Related to the above, it’s important to know how this cost/benefit structure impacts your ability to use or trust an algorithm. The algorithmic threshold for product recommenders is low (we don’t buy most of the products we are recommended!), but that’s because the cost of error is also low (it costs almost nothing to make a recommendation) so it’s fine to automate this. The cost of error is unacceptable with medical diagnostics, so we still don’t have a good way to outsource this fully.
As you design your ML-driven product, ask yourself how well your algorithms need to perform – and whether it’s realistic to actually build a model that does as well as you need it to perform.
We often meet product teams working on ML-driven products that require such a level of accuracy or model performance that it’s actually impossible to delegate the product experience to AI and ML algorithms. You want to avoid this mistake at all costs.
5. How does the algorithm get communicated to the end user?
While UX in AI is a complex subfield, a key question for any ML product manager is how the algorithm’s decisions get communicated, and whether they need to be explained to the user.
To use our earlier examples, something like a fraud detection model typically doesn’t need to explain itself as the user has little recourse during a transaction anyway; they will have to call a bank or customer service phone line either way. The same goes for product recommendations, where the cost of error is so low that users rarely care.
Contrast this to an analytics product where an algorithm tells you that a gender is correlated with fraud – now this needs to be explained and a user won’t be able to do much without an explanation and clear illustrations of why the algorithm is deciding this.

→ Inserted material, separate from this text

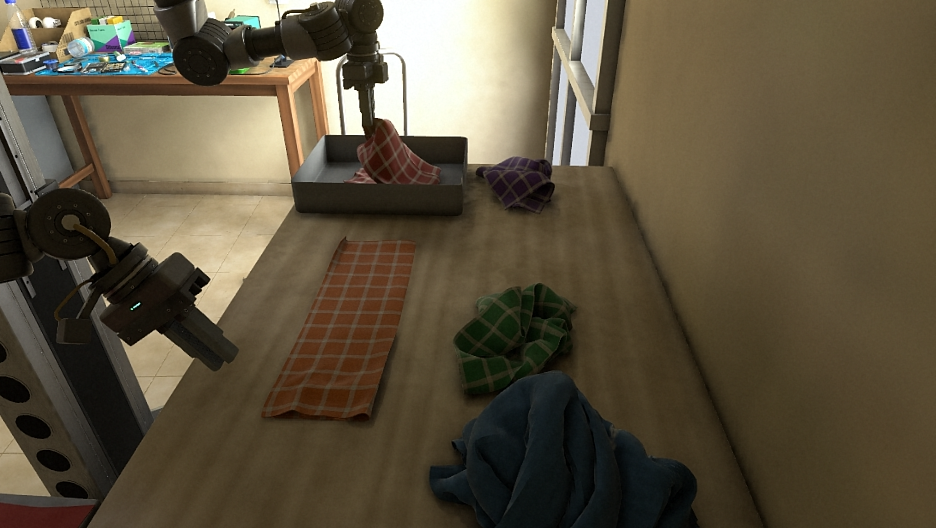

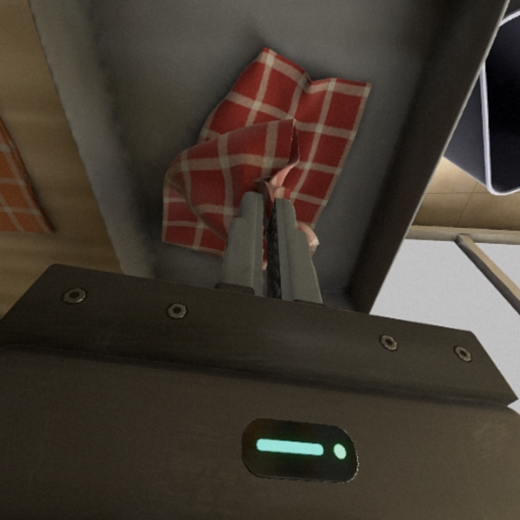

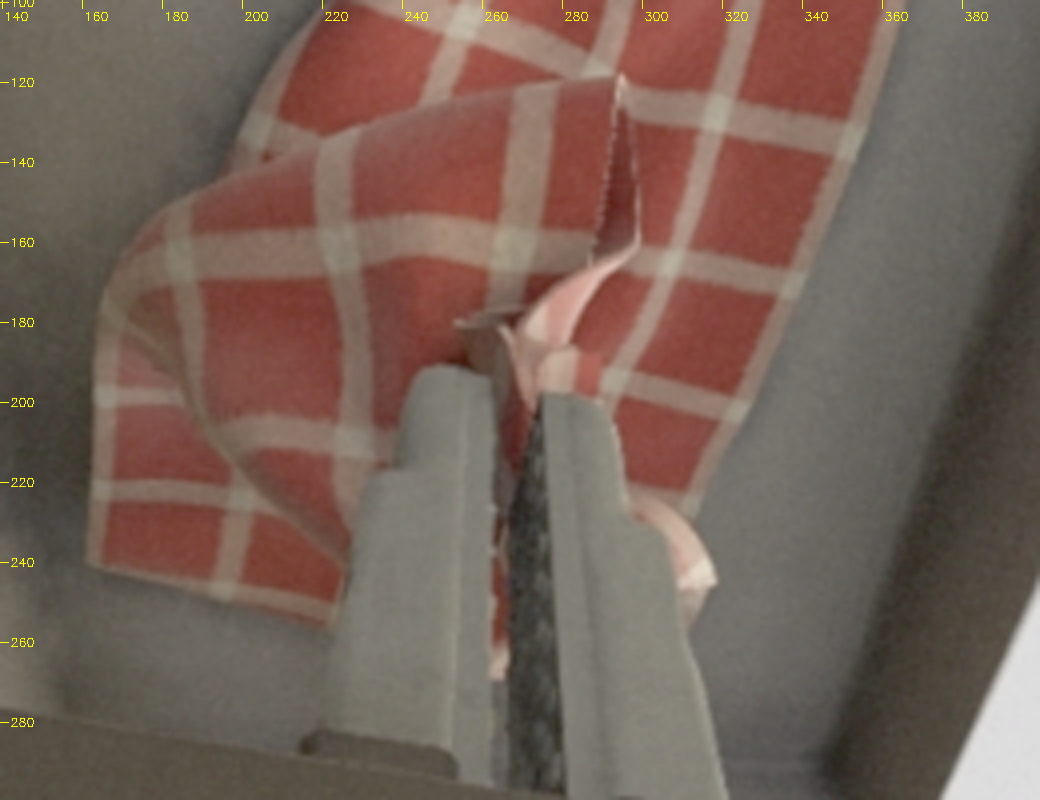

Algorithmic decisions come with scrutiny that human decisions often avoid. Users interacting with a system and getting an unexpected or negative result will want to know what happened or why. The UX manager or product manager on the team needs to consider how these results will get communicated or clarified to users.
This is by no means a comprehensive set of requirements, but a good starting point to think about when building ML-driven products. Such products are exciting as they represent a completely new way of designing and building things. They come with their own challenges but are well worth the effort, given the promise they hold.